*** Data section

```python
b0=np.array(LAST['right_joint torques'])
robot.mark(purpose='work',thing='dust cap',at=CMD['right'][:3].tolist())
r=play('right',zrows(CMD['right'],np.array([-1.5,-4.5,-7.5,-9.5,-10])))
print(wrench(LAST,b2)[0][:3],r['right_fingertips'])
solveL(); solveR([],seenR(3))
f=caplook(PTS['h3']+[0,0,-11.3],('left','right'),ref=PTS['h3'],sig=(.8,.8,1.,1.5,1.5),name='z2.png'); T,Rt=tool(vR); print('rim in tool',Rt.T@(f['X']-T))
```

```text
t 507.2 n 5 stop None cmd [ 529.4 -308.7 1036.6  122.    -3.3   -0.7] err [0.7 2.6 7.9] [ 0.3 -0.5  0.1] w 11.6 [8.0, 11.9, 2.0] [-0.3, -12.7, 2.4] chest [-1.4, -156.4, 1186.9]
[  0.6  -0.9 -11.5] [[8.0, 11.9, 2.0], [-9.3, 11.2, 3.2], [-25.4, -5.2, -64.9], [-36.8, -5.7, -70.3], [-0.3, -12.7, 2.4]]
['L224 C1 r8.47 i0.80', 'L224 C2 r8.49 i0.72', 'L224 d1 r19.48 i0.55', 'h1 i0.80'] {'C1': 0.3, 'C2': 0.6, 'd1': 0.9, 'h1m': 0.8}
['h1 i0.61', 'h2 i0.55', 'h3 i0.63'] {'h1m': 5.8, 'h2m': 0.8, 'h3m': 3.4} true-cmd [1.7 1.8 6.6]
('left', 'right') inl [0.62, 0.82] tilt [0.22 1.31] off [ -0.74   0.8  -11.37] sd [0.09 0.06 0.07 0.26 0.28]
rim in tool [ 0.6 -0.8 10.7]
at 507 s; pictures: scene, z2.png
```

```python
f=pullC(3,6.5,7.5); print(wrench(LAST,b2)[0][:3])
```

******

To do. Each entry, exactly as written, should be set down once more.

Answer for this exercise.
```python
b0=np.array(LAST['right_joint torques'])
robot.mark(purpose='work',thing='dust cap',at=CMD['right'][:3].tolist())
r=play('right',zrows(CMD['right'],np.array([-1.5,-4.5,-7.5,-9.5,-10])))
print(wrench(LAST,b2)[0][:3],r['right_fingertips'])
solveL(); solveR([],seenR(3))
f=caplook(PTS['h3']+[0,0,-11.3],('left','right'),ref=PTS['h3'],sig=(.8,.8,1.,1.5,1.5),name='z2.png'); T,Rt=tool(vR); print('rim in tool',Rt.T@(f['X']-T))
```

```text
t 507.2 n 5 stop None cmd [ 529.4 -308.7 1036.6  122.    -3.3   -0.7] err [0.7 2.6 7.9] [ 0.3 -0.5  0.1] w 11.6 [8.0, 11.9, 2.0] [-0.3, -12.7, 2.4] chest [-1.4, -156.4, 1186.9]
[  0.6  -0.9 -11.5] [[8.0, 11.9, 2.0], [-9.3, 11.2, 3.2], [-25.4, -5.2, -64.9], [-36.8, -5.7, -70.3], [-0.3, -12.7, 2.4]]
['L224 C1 r8.47 i0.80', 'L224 C2 r8.49 i0.72', 'L224 d1 r19.48 i0.55', 'h1 i0.80'] {'C1': 0.3, 'C2': 0.6, 'd1': 0.9, 'h1m': 0.8}
['h1 i0.61', 'h2 i0.55', 'h3 i0.63'] {'h1m': 5.8, 'h2m': 0.8, 'h3m': 3.4} true-cmd [1.7 1.8 6.6]
('left', 'right') inl [0.62, 0.82] tilt [0.22 1.31] off [ -0.74   0.8  -11.37] sd [0.09 0.06 0.07 0.26 0.28]
rim in tool [ 0.6 -0.8 10.7]
at 507 s; pictures: scene, z2.png
```

```python
f=pullC(3,6.5,7.5); print(wrench(LAST,b2)[0][:3])
```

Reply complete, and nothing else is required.